After which I made my favourite shapes using clay and pasted it onto the surface of the lid. I also pasted some other embellishments like flowers, seashells and pearls form old necklaces on the lid.
A coat of metallic paint and some distressing on the embellishments for an antique feel.
Finally I topped it all off with a coat of varnish to make it weather proof. And there you go! Perfect for gifting, even if it is to yourself!” *wink wink*
Anmol’s living Creation converted from an empty alcohol bottle!
“I learned to make terrariums from a dear friend; she’s got a magical green thumb and has made 50 terrariums at one go! Any glass container can be used.
I used a clear, empty alcohol bottle with flat sides (as a result of many experiments, I have also succeeded in using a green bottle as well, for another terrarium).
The process is quite simple; all you need is a container, a long stick (if you’re using a bottle), some rubble, smalls stones, gravel, coconut husk, dried sugarcane husk, shells – sea or nuts, mud basically any kind of material that sticks out to provide aeration within the terrarium to create its own climate to make it self-sustaining, and also fit through the mouth of your container.
Then is the fun bit, where you go foraging for some resilient plants. I like to use fast growing wild plants like Wood Sorrel, even if they die out initially, they tend to regenerate in a couple of months.
Layer the material, husk, shells, gravel, stones first, then mud (I mixed it with some sand, I have also used cocopeat in a few), after which you carefully insert your plants, using the long stick. Try to get hold of small plants that you can pull out with the roots. I’ve noticed they’ve had a better chance of regenerating. It’s okay if you get mud on all sides of the bottle, I used a small syringe, to clean the mud sticking to the sides I wanted to remain clear.
To be watered initially and then left in a place with good air circulation and indirect sun light and warmth.
You can keep checking up on it. It can be watered if you feel as if the bottle is dry, but try not to over-water it.
I have provided a link to a Youtube video for the same process below.
One more of Rutuja’s amazing Creations upcycled from an old palette and old paint brushes!
“An old painting palette is converted into a beautiful mixed media wall art.
We have used old painting palette, old brushes, some small plastic containers, pearls from old necklace, the plastic leaf from the broken hair clips, some seashells, and roses, made from *drum roll*.. old zips!
First of all we pasted all embellishments on the palette using sculpture paste.
Then we applied black gesso paint, covering all the embellishments and the palette’s surface.
Once this dried we applied some metallic paint on the embellishments to enhance the texture to give it an antique finish.

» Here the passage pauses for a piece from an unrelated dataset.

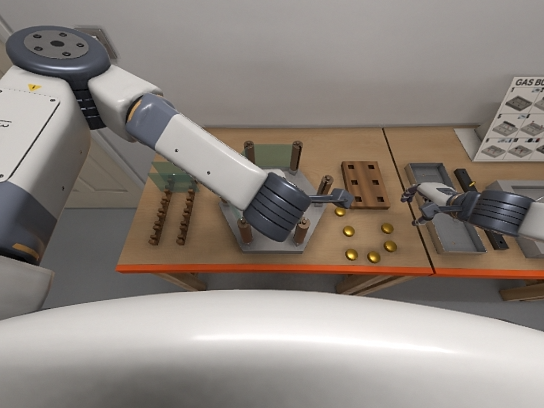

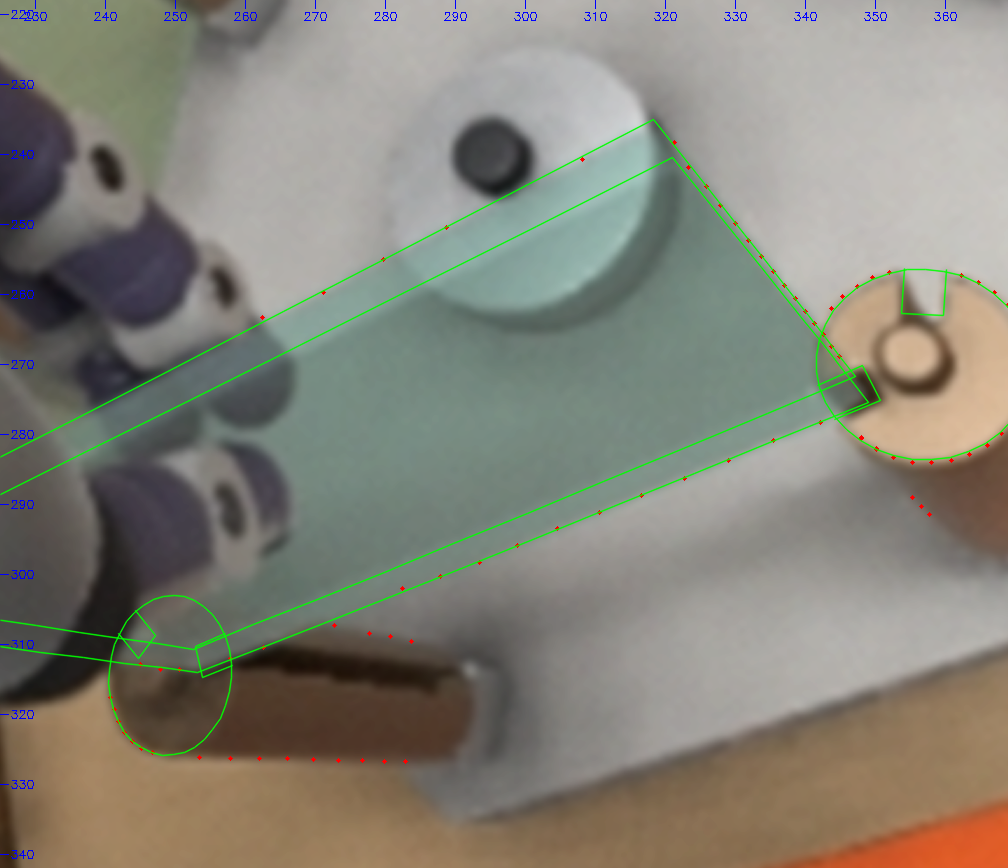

And at last we applied varnish to make it weather-proof!”
Viola! Can you even believe it? Old brushes and zips? Who knew!
Another one of Anmol’s Creations that truly shows the beauty in the broken!
I found this beautiful, broken figurine when I was walking my dog on the street in my neighborhood. It was discarded under a tree, covered in mud and twigs.
I came back and picked it up, cleaned it up and dried it out.
I got a fern from a local nursery and a jasmine plant, to plant into this.
I had earlier on found a discarded small pot. The reason I used the pot is that the opening of the broken figurine was jagged and uneven; if I had planted it directly then the soil would constantly flow out while the plant is being watered.
I cut a hole in the pot, filled the bottom of the figurine with layers of stone and dried twigs, for aeration, and then began layering the soil. I inserted the pot and then planted the jasmine plant, then I split the fern and covered the top of the pot with it, encircling the head of the figurine.
Now both plants have taken root well and flourished, covering the brown pot almost entirely!
You can see beauty in the broken, all you need is a bit of creativity and effort.